- Born: 6 March 1920 Pancras, London
- Died: 27 June 2021 Pinner, London, England

Academic work
- Discipline: Archaeology
- Institutions: London Museum Museum of London

= Jean Macdonald =

Scottish archaeologist and museum curator (1920–2021)

Jean Katherine Macdonald (1920 – 27 June 2021) was a Scottish archaeologist and museum curator. She was a prehistorian, specialising in the prehistory of London.

==Biography==
Macdonald was part of the team formed by W. F. Grimes to recreate the London Museum after World War II at Kensington Palace. She initially worked as Grimes' secretary but undertook study at Birkbeck College to gain a degree in archaeology, where she met her life long friend, Sylvia Wilson, an historian with whom she travelled through Europe. Jean was very much considered a part of the Sylvia Wilson family of 4 children. Jean was the godmother to Morwenna Wilson. She specialised in prehistory and, when the London Museum and Guildhall Museum amalgamated in 1975 into the Museum of London, Macdonald designed the first prehistoric gallery.

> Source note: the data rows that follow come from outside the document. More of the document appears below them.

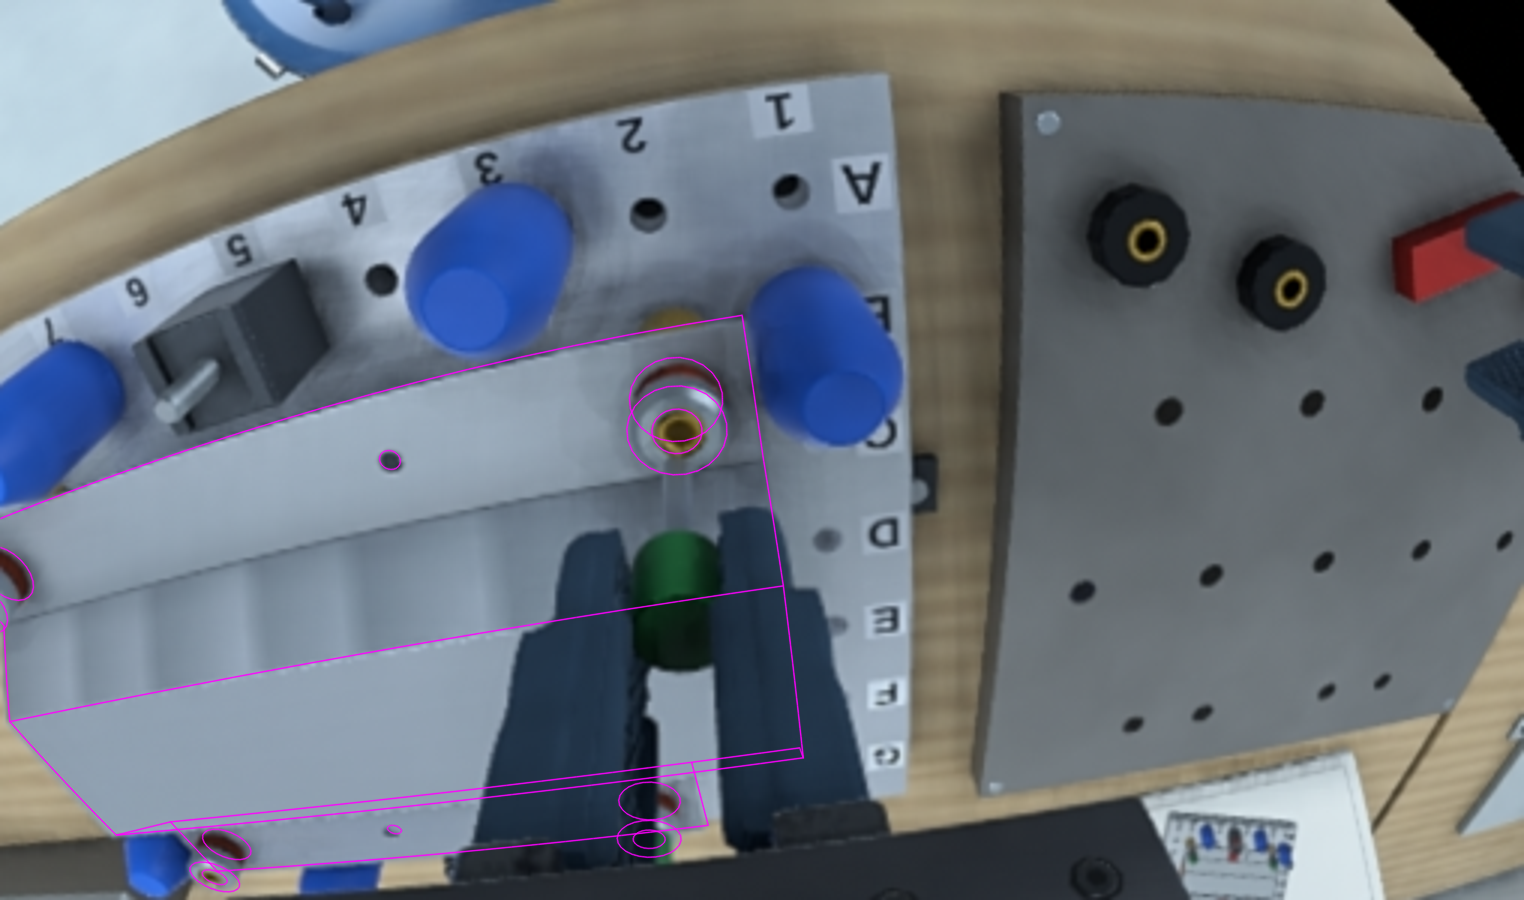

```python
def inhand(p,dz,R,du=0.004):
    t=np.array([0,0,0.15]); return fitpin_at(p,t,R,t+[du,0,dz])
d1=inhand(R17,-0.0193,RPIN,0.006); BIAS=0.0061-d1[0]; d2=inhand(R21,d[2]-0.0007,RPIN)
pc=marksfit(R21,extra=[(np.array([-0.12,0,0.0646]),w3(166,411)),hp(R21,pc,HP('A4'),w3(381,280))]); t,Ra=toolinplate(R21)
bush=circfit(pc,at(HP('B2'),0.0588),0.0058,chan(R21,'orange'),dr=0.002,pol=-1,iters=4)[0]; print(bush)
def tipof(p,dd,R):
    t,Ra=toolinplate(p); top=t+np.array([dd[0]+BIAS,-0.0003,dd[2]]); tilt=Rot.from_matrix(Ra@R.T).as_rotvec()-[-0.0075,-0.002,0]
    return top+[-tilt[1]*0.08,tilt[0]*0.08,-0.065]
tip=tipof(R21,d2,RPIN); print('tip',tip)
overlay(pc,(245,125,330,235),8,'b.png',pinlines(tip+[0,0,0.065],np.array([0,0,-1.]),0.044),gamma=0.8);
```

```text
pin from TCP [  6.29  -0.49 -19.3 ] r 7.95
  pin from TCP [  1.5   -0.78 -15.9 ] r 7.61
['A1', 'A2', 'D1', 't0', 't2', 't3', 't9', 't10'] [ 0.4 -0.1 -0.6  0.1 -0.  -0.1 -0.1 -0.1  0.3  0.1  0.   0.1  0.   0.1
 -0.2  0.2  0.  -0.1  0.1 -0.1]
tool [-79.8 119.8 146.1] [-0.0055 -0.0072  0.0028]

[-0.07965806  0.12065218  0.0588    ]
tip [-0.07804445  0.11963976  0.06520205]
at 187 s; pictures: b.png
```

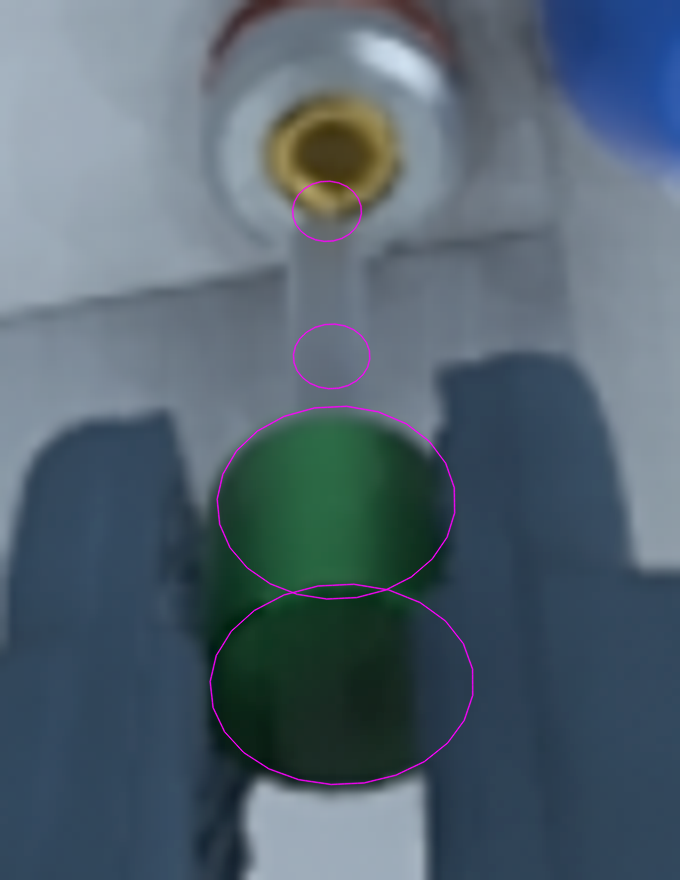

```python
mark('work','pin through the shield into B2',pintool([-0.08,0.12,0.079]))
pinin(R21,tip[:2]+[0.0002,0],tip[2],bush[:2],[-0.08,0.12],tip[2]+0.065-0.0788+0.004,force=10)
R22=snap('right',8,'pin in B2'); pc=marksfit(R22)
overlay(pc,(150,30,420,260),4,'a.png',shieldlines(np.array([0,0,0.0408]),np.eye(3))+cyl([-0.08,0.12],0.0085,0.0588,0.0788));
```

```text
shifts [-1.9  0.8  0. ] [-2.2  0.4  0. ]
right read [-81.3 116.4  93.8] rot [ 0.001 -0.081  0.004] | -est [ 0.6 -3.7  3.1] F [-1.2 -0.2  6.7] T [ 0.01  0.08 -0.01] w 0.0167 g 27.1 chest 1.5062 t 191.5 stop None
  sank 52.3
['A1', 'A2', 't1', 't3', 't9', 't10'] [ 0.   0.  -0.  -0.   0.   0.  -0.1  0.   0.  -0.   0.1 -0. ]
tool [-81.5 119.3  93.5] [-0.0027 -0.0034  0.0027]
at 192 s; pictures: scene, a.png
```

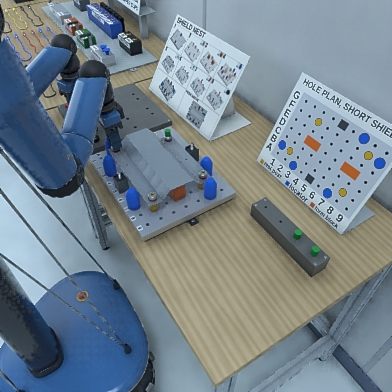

Macdonald was elected as a fellow of the Society of Antiquaries of London in May 1978. She retired from the museum of London in 1985. Following retirement, she served as Honorary Secretary of the London and Middlesex Archaeological Society from 1986 to 1990. She regularly attended services at the Crown Court Church.

==Select publications==
- Collins, D., Macdonald, J., Barratt, J., Canham, R. A., Merrifield, R. and Hurst, J. G. (1976). The archaeology of the London area: current knowledge and problems.
- Macdonald, J. (1978). "An Iron Age dagger in the Royal Ontario Museum". In: Collectanea Londiniensia: studies in London archaeology and history presented to Ralph Merrifield. pp. 44–52.